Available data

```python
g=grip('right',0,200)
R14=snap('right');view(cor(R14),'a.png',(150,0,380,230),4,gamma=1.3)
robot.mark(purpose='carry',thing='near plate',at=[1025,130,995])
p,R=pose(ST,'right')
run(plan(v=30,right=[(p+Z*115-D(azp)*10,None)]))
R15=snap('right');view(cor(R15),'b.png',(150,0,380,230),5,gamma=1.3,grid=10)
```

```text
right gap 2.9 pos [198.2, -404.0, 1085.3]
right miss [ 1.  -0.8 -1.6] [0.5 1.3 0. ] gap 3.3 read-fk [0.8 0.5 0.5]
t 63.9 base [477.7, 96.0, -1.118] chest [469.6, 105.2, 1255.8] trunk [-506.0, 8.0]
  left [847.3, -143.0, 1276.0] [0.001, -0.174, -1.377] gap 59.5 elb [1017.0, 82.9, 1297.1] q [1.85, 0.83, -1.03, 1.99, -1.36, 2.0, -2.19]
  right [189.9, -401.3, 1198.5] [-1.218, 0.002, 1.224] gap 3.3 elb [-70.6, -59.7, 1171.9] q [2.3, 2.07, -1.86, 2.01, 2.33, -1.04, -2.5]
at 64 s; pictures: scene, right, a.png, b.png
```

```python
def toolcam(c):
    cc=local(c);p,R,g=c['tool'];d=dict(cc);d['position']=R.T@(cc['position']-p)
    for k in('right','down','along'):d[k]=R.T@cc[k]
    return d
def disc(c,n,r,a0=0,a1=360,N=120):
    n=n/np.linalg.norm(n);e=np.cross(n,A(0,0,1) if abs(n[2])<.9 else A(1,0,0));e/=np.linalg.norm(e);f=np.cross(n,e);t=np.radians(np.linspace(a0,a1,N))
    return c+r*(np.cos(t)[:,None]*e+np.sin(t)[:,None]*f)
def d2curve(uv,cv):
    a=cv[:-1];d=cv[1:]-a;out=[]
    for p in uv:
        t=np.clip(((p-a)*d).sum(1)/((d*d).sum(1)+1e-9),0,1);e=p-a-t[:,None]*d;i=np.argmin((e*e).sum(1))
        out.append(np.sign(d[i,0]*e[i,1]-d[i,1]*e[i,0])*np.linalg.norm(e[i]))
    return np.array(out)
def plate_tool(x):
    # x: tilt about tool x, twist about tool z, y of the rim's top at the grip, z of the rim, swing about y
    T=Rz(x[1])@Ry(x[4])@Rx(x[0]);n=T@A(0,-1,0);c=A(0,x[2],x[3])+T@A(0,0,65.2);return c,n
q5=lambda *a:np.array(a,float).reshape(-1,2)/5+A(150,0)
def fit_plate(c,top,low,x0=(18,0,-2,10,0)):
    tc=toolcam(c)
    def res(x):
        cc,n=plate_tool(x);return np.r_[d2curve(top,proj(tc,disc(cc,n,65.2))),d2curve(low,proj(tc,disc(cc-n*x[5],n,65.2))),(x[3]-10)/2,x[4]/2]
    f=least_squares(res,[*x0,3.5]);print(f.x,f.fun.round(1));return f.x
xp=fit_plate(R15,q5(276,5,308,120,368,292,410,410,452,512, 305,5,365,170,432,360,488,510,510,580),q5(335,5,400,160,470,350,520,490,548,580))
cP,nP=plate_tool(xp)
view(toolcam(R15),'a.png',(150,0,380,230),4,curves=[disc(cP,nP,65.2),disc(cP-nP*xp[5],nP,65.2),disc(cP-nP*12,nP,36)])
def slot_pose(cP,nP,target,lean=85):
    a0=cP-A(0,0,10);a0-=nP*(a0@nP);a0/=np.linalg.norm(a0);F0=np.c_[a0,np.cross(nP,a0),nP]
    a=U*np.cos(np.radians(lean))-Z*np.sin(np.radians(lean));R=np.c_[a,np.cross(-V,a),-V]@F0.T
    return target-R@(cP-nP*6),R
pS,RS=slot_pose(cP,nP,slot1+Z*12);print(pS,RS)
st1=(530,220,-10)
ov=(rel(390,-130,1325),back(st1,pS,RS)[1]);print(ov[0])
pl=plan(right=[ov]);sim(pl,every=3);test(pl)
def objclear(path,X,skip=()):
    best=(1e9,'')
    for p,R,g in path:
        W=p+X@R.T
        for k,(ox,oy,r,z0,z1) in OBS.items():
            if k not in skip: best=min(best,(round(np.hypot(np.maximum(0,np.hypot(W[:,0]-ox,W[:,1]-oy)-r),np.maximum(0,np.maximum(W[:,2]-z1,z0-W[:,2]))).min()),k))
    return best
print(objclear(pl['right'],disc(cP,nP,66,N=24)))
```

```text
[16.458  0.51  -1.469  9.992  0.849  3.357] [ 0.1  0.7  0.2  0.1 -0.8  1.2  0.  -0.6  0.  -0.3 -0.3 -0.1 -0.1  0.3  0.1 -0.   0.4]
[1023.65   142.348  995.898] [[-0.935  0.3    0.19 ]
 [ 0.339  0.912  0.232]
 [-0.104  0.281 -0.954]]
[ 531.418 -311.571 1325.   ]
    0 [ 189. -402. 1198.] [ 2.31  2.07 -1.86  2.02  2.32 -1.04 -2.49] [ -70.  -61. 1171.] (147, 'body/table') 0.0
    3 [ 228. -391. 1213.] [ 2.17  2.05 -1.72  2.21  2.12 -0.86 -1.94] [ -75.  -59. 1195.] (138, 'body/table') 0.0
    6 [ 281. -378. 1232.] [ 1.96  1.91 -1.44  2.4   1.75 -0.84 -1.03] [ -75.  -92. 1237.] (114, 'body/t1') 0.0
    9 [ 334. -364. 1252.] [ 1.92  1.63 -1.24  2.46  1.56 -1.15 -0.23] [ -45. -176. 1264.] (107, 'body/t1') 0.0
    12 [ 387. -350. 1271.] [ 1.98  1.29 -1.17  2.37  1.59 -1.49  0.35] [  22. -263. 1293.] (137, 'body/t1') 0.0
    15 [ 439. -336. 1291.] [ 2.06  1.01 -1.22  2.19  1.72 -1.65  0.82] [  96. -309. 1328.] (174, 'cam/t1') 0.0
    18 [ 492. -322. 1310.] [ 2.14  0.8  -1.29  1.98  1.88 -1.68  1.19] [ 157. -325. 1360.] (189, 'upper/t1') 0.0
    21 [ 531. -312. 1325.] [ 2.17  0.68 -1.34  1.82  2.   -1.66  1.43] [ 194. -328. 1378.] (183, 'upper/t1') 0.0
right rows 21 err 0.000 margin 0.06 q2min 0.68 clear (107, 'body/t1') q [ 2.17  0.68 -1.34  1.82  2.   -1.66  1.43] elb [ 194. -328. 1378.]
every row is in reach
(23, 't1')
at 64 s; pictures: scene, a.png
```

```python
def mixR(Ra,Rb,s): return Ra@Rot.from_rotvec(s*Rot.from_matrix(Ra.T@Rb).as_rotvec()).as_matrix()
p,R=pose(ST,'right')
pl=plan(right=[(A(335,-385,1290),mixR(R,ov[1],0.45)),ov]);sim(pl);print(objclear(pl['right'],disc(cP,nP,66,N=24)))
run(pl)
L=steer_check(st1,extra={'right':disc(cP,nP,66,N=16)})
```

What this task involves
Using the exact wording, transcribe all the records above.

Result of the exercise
```python
g=grip('right',0,200)
R14=snap('right');view(cor(R14),'a.png',(150,0,380,230),4,gamma=1.3)
robot.mark(purpose='carry',thing='near plate',at=[1025,130,995])
p,R=pose(ST,'right')
run(plan(v=30,right=[(p+Z*115-D(azp)*10,None)]))
R15=snap('right');view(cor(R15),'b.png',(150,0,380,230),5,gamma=1.3,grid=10)
```

```text
right gap 2.9 pos [198.2, -404.0, 1085.3]
right miss [ 1.  -0.8 -1.6] [0.5 1.3 0. ] gap 3.3 read-fk [0.8 0.5 0.5]
t 63.9 base [477.7, 96.0, -1.118] chest [469.6, 105.2, 1255.8] trunk [-506.0, 8.0]
  left [847.3, -143.0, 1276.0] [0.001, -0.174, -1.377] gap 59.5 elb [1017.0, 82.9, 1297.1] q [1.85, 0.83, -1.03, 1.99, -1.36, 2.0, -2.19]
  right [189.9, -401.3, 1198.5] [-1.218, 0.002, 1.224] gap 3.3 elb [-70.6, -59.7, 1171.9] q [2.3, 2.07, -1.86, 2.01, 2.33, -1.04, -2.5]
at 64 s; pictures: scene, right, a.png, b.png
```

```python
def toolcam(c):
    cc=local(c);p,R,g=c['tool'];d=dict(cc);d['position']=R.T@(cc['position']-p)
    for k in('right','down','along'):d[k]=R.T@cc[k]
    return d
def disc(c,n,r,a0=0,a1=360,N=120):
    n=n/np.linalg.norm(n);e=np.cross(n,A(0,0,1) if abs(n[2])<.9 else A(1,0,0));e/=np.linalg.norm(e);f=np.cross(n,e);t=np.radians(np.linspace(a0,a1,N))
    return c+r*(np.cos(t)[:,None]*e+np.sin(t)[:,None]*f)
def d2curve(uv,cv):
    a=cv[:-1];d=cv[1:]-a;out=[]
    for p in uv:
        t=np.clip(((p-a)*d).sum(1)/((d*d).sum(1)+1e-9),0,1);e=p-a-t[:,None]*d;i=np.argmin((e*e).sum(1))
        out.append(np.sign(d[i,0]*e[i,1]-d[i,1]*e[i,0])*np.linalg.norm(e[i]))
    return np.array(out)
def plate_tool(x):
    # x: tilt about tool x, twist about tool z, y of the rim's top at the grip, z of the rim, swing about y
    T=Rz(x[1])@Ry(x[4])@Rx(x[0]);n=T@A(0,-1,0);c=A(0,x[2],x[3])+T@A(0,0,65.2);return c,n
q5=lambda *a:np.array(a,float).reshape(-1,2)/5+A(150,0)
def fit_plate(c,top,low,x0=(18,0,-2,10,0)):
    tc=toolcam(c)
    def res(x):
        cc,n=plate_tool(x);return np.r_[d2curve(top,proj(tc,disc(cc,n,65.2))),d2curve(low,proj(tc,disc(cc-n*x[5],n,65.2))),(x[3]-10)/2,x[4]/2]
    f=least_squares(res,[*x0,3.5]);print(f.x,f.fun.round(1));return f.x
xp=fit_plate(R15,q5(276,5,308,120,368,292,410,410,452,512, 305,5,365,170,432,360,488,510,510,580),q5(335,5,400,160,470,350,520,490,548,580))
cP,nP=plate_tool(xp)
view(toolcam(R15),'a.png',(150,0,380,230),4,curves=[disc(cP,nP,65.2),disc(cP-nP*xp[5],nP,65.2),disc(cP-nP*12,nP,36)])
def slot_pose(cP,nP,target,lean=85):
    a0=cP-A(0,0,10);a0-=nP*(a0@nP);a0/=np.linalg.norm(a0);F0=np.c_[a0,np.cross(nP,a0),nP]
    a=U*np.cos(np.radians(lean))-Z*np.sin(np.radians(lean));R=np.c_[a,np.cross(-V,a),-V]@F0.T
    return target-R@(cP-nP*6),R
pS,RS=slot_pose(cP,nP,slot1+Z*12);print(pS,RS)
st1=(530,220,-10)
ov=(rel(390,-130,1325),back(st1,pS,RS)[1]);print(ov[0])
pl=plan(right=[ov]);sim(pl,every=3);test(pl)
def objclear(path,X,skip=()):
    best=(1e9,'')
    for p,R,g in path:
        W=p+X@R.T
        for k,(ox,oy,r,z0,z1) in OBS.items():
            if k not in skip: best=min(best,(round(np.hypot(np.maximum(0,np.hypot(W[:,0]-ox,W[:,1]-oy)-r),np.maximum(0,np.maximum(W[:,2]-z1,z0-W[:,2]))).min()),k))
    return best
print(objclear(pl['right'],disc(cP,nP,66,N=24)))
```

```text
[16.458  0.51  -1.469  9.992  0.849  3.357] [ 0.1  0.7  0.2  0.1 -0.8  1.2  0.  -0.6  0.  -0.3 -0.3 -0.1 -0.1  0.3  0.1 -0.   0.4]
[1023.65   142.348  995.898] [[-0.935  0.3    0.19 ]
 [ 0.339  0.912  0.232]
 [-0.104  0.281 -0.954]]
[ 531.418 -311.571 1325.   ]
    0 [ 189. -402. 1198.] [ 2.31  2.07 -1.86  2.02  2.32 -1.04 -2.49] [ -70.  -61. 1171.] (147, 'body/table') 0.0
    3 [ 228. -391. 1213.] [ 2.17  2.05 -1.72  2.21  2.12 -0.86 -1.94] [ -75.  -59. 1195.] (138, 'body/table') 0.0
    6 [ 281. -378. 1232.] [ 1.96  1.91 -1.44  2.4   1.75 -0.84 -1.03] [ -75.  -92. 1237.] (114, 'body/t1') 0.0
    9 [ 334. -364. 1252.] [ 1.92  1.63 -1.24  2.46  1.56 -1.15 -0.23] [ -45. -176. 1264.] (107, 'body/t1') 0.0
    12 [ 387. -350. 1271.] [ 1.98  1.29 -1.17  2.37  1.59 -1.49  0.35] [  22. -263. 1293.] (137, 'body/t1') 0.0
    15 [ 439. -336. 1291.] [ 2.06  1.01 -1.22  2.19  1.72 -1.65  0.82] [  96. -309. 1328.] (174, 'cam/t1') 0.0
    18 [ 492. -322. 1310.] [ 2.14  0.8  -1.29  1.98  1.88 -1.68  1.19] [ 157. -325. 1360.] (189, 'upper/t1') 0.0
    21 [ 531. -312. 1325.] [ 2.17  0.68 -1.34  1.82  2.   -1.66  1.43] [ 194. -328. 1378.] (183, 'upper/t1') 0.0
right rows 21 err 0.000 margin 0.06 q2min 0.68 clear (107, 'body/t1') q [ 2.17  0.68 -1.34  1.82  2.   -1.66  1.43] elb [ 194. -328. 1378.]
every row is in reach
(23, 't1')
at 64 s; pictures: scene, a.png
```

```python
def mixR(Ra,Rb,s): return Ra@Rot.from_rotvec(s*Rot.from_matrix(Ra.T@Rb).as_rotvec()).as_matrix()
p,R=pose(ST,'right')
pl=plan(right=[(A(335,-385,1290),mixR(R,ov[1],0.45)),ov]);sim(pl);print(objclear(pl['right'],disc(cP,nP,66,N=24)))
run(pl)
L=steer_check(st1,extra={'right':disc(cP,nP,66,N=16)})
```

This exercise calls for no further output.